Scientists are working hard to make the built environment principally reliant on renewable energy. But with only 10% of their ideas leading to commercial application, a Swansea-based innovation centre aims to turn theory into practice
Global and national targets for renewable energy are well known. In the UK the government has committed to meeting 15% of UK energy demand from renewable sources by 2020, while the European Union has recently set a target of at least 27% of energy used by member states to come from renewable sources by 2030.
But what is perhaps less well known are the business opportunities that spring from these commitments. Green innovation would appear to be a burgeoning industry with scientists and academics researching all manner of ways to transform our built environment to one principally reliant on renewable energy. The problem, according to a recent study by Havard Business School, is that less than 10% of these ideas successfully make the journey from theoretical experimentation to practical, commercial production. However, since 2011, SPECIFIC, an innovation and knowledge centre based at Swansea University, has been dedicated to helping innovation make that leap.
SPECIFIC aims to bridge this gap between scientific research and commercial distribution. It is one of seven innovation and knowledge centres established across the UK committed to the practical realisation of renewable energy targets. The centres bring together research scientists and industry technologists to develop and implement practical technologies.

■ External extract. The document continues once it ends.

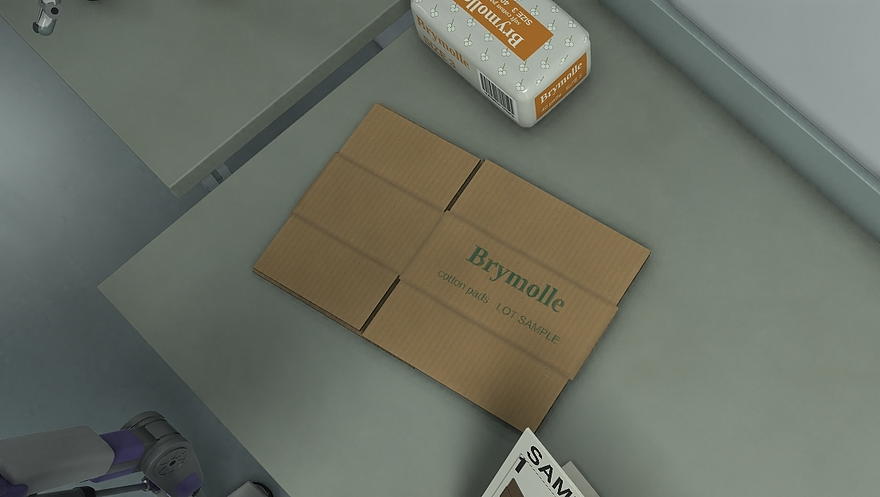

Silvia Villarroya-Lidon, photovoltaics business development manager at SPECIFIC, bluntly summaries the organisation’s ambitions: “Academics are focused on doing research, while industry wants to see milestones and deliverables. I’m co-ordinating to make things happen.”
Jan Bell, business development director at SPECIFIC, elaborates. “We’re trying to help create an industry by developing technologies and uncovering new sources of power from renewable energy. The service we provide is to de-risk the research and development process and increase chances of commercial success. Once that’s in place, it will be easier for us an industry and as a country to meet the renewable energy targets already set in place.”
There are a lot of renewable energy technologies that produce electricity, but heat seems to be the poor relation. Yet the transpired solar collector system has an average 50% efficiency level and a typical photovoltaic system may offer 20% efficiency
“A huge amount of knowledge and material is discarded in the process of theoretical academic and university research. We aim to capture that content and scale it up to a manufacturing solution. We also carry out our work by forging links with global research excellence, 15 partner universities, construction professionals, end users and key innovation partners such as BASF, Pilkington and Tata Steel in order to ensure that theory is practically put into reality.”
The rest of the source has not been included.